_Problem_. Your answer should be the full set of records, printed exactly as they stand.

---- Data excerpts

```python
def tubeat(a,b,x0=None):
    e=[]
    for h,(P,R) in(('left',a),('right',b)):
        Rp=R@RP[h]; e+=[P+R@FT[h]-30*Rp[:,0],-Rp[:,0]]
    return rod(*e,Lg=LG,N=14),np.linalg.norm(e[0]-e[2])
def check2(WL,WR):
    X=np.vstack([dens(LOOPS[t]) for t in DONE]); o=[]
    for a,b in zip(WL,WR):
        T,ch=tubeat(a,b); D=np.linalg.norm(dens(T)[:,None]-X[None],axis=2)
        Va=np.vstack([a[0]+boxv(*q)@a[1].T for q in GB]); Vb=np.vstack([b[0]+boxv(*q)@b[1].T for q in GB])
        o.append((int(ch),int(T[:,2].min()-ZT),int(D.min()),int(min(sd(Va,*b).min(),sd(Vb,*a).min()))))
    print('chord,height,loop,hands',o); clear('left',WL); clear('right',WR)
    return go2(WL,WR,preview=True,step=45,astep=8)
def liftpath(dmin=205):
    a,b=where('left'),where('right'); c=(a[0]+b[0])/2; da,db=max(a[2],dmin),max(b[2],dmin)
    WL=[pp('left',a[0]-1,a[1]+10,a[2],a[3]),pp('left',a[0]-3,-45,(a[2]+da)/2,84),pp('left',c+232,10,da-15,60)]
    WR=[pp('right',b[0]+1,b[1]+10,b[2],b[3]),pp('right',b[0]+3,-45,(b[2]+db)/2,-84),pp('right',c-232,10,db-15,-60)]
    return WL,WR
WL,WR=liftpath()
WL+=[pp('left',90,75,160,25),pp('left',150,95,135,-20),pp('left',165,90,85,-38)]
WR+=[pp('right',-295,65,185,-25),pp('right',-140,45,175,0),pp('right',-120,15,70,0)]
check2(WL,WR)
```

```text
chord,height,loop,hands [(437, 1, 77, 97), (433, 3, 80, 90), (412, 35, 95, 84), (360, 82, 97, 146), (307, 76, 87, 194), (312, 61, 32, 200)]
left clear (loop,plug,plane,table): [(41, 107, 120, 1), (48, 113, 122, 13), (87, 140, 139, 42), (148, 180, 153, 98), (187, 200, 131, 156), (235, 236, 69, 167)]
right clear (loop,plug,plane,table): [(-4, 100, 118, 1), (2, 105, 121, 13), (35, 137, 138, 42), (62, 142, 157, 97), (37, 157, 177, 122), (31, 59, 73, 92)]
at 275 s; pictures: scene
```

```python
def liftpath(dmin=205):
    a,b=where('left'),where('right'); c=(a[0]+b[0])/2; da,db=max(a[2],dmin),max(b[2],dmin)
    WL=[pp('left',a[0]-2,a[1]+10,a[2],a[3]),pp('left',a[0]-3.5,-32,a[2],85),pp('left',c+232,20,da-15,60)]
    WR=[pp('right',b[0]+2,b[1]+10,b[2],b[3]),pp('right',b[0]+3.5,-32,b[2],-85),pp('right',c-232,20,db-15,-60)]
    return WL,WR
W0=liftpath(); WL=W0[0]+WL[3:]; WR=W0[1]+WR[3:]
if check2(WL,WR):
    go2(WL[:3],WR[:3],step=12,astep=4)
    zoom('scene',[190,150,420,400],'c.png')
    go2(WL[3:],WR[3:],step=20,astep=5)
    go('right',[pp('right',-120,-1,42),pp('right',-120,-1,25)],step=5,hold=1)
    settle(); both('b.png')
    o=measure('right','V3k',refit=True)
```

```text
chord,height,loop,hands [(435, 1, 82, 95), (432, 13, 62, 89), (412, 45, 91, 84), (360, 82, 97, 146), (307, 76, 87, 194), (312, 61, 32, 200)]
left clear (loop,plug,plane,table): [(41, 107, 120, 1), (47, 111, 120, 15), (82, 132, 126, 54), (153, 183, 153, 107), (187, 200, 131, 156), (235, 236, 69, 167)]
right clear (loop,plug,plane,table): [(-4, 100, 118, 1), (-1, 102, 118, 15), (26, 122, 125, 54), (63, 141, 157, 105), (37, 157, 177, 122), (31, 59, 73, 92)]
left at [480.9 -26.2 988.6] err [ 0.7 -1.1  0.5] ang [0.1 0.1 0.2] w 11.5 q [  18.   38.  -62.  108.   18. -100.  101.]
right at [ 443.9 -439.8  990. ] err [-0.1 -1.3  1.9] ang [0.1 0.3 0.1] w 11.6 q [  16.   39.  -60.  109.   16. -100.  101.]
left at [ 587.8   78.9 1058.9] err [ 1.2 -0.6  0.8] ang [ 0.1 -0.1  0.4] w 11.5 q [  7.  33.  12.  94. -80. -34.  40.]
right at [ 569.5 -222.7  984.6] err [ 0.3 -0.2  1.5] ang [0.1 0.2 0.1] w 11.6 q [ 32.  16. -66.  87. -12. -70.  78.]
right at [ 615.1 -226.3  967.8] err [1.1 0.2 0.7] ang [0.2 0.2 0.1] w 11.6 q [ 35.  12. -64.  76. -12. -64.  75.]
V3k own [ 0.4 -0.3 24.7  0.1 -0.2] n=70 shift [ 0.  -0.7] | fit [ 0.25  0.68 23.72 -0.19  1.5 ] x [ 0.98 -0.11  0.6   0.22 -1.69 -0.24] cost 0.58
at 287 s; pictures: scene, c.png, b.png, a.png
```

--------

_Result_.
```python
def tubeat(a,b,x0=None):
    e=[]
    for h,(P,R) in(('left',a),('right',b)):
        Rp=R@RP[h]; e+=[P+R@FT[h]-30*Rp[:,0],-Rp[:,0]]
    return rod(*e,Lg=LG,N=14),np.linalg.norm(e[0]-e[2])
def check2(WL,WR):
    X=np.vstack([dens(LOOPS[t]) for t in DONE]); o=[]
    for a,b in zip(WL,WR):
        T,ch=tubeat(a,b); D=np.linalg.norm(dens(T)[:,None]-X[None],axis=2)
        Va=np.vstack([a[0]+boxv(*q)@a[1].T for q in GB]); Vb=np.vstack([b[0]+boxv(*q)@b[1].T for q in GB])
        o.append((int(ch),int(T[:,2].min()-ZT),int(D.min()),int(min(sd(Va,*b).min(),sd(Vb,*a).min()))))
    print('chord,height,loop,hands',o); clear('left',WL); clear('right',WR)
    return go2(WL,WR,preview=True,step=45,astep=8)
def liftpath(dmin=205):
    a,b=where('left'),where('right'); c=(a[0]+b[0])/2; da,db=max(a[2],dmin),max(b[2],dmin)
    WL=[pp('left',a[0]-1,a[1]+10,a[2],a[3]),pp('left',a[0]-3,-45,(a[2]+da)/2,84),pp('left',c+232,10,da-15,60)]
    WR=[pp('right',b[0]+1,b[1]+10,b[2],b[3]),pp('right',b[0]+3,-45,(b[2]+db)/2,-84),pp('right',c-232,10,db-15,-60)]
    return WL,WR
WL,WR=liftpath()
WL+=[pp('left',90,75,160,25),pp('left',150,95,135,-20),pp('left',165,90,85,-38)]
WR+=[pp('right',-295,65,185,-25),pp('right',-140,45,175,0),pp('right',-120,15,70,0)]
check2(WL,WR)
```

```text
chord,height,loop,hands [(437, 1, 77, 97), (433, 3, 80, 90), (412, 35, 95, 84), (360, 82, 97, 146), (307, 76, 87, 194), (312, 61, 32, 200)]
left clear (loop,plug,plane,table): [(41, 107, 120, 1), (48, 113, 122, 13), (87, 140, 139, 42), (148, 180, 153, 98), (187, 200, 131, 156), (235, 236, 69, 167)]
right clear (loop,plug,plane,table): [(-4, 100, 118, 1), (2, 105, 121, 13), (35, 137, 138, 42), (62, 142, 157, 97), (37, 157, 177, 122), (31, 59, 73, 92)]
at 275 s; pictures: scene
```

```python
def liftpath(dmin=205):
    a,b=where('left'),where('right'); c=(a[0]+b[0])/2; da,db=max(a[2],dmin),max(b[2],dmin)
    WL=[pp('left',a[0]-2,a[1]+10,a[2],a[3]),pp('left',a[0]-3.5,-32,a[2],85),pp('left',c+232,20,da-15,60)]
    WR=[pp('right',b[0]+2,b[1]+10,b[2],b[3]),pp('right',b[0]+3.5,-32,b[2],-85),pp('right',c-232,20,db-15,-60)]
    return WL,WR
W0=liftpath(); WL=W0[0]+WL[3:]; WR=W0[1]+WR[3:]
if check2(WL,WR):
    go2(WL[:3],WR[:3],step=12,astep=4)
    zoom('scene',[190,150,420,400],'c.png')
    go2(WL[3:],WR[3:],step=20,astep=5)
    go('right',[pp('right',-120,-1,42),pp('right',-120,-1,25)],step=5,hold=1)
    settle(); both('b.png')
    o=measure('right','V3k',refit=True)
```

```text
chord,height,loop,hands [(435, 1, 82, 95), (432, 13, 62, 89), (412, 45, 91, 84), (360, 82, 97, 146), (307, 76, 87, 194), (312, 61, 32, 200)]
left clear (loop,plug,plane,table): [(41, 107, 120, 1), (47, 111, 120, 15), (82, 132, 126, 54), (153, 183, 153, 107), (187, 200, 131, 156), (235, 236, 69, 167)]
right clear (loop,plug,plane,table): [(-4, 100, 118, 1), (-1, 102, 118, 15), (26, 122, 125, 54), (63, 141, 157, 105), (37, 157, 177, 122), (31, 59, 73, 92)]
left at [480.9 -26.2 988.6] err [ 0.7 -1.1  0.5] ang [0.1 0.1 0.2] w 11.5 q [  18.   38.  -62.  108.   18. -100.  101.]
right at [ 443.9 -439.8  990. ] err [-0.1 -1.3  1.9] ang [0.1 0.3 0.1] w 11.6 q [  16.   39.  -60.  109.   16. -100.  101.]
left at [ 587.8   78.9 1058.9] err [ 1.2 -0.6  0.8] ang [ 0.1 -0.1  0.4] w 11.5 q [  7.  33.  12.  94. -80. -34.  40.]
right at [ 569.5 -222.7  984.6] err [ 0.3 -0.2  1.5] ang [0.1 0.2 0.1] w 11.6 q [ 32.  16. -66.  87. -12. -70.  78.]
right at [ 615.1 -226.3  967.8] err [1.1 0.2 0.7] ang [0.2 0.2 0.1] w 11.6 q [ 35.  12. -64.  76. -12. -64.  75.]
V3k own [ 0.4 -0.3 24.7  0.1 -0.2] n=70 shift [ 0.  -0.7] | fit [ 0.25  0.68 23.72 -0.19  1.5 ] x [ 0.98 -0.11  0.6   0.22 -1.69 -0.24] cost 0.58
at 287 s; pictures: scene, c.png, b.png, a.png
```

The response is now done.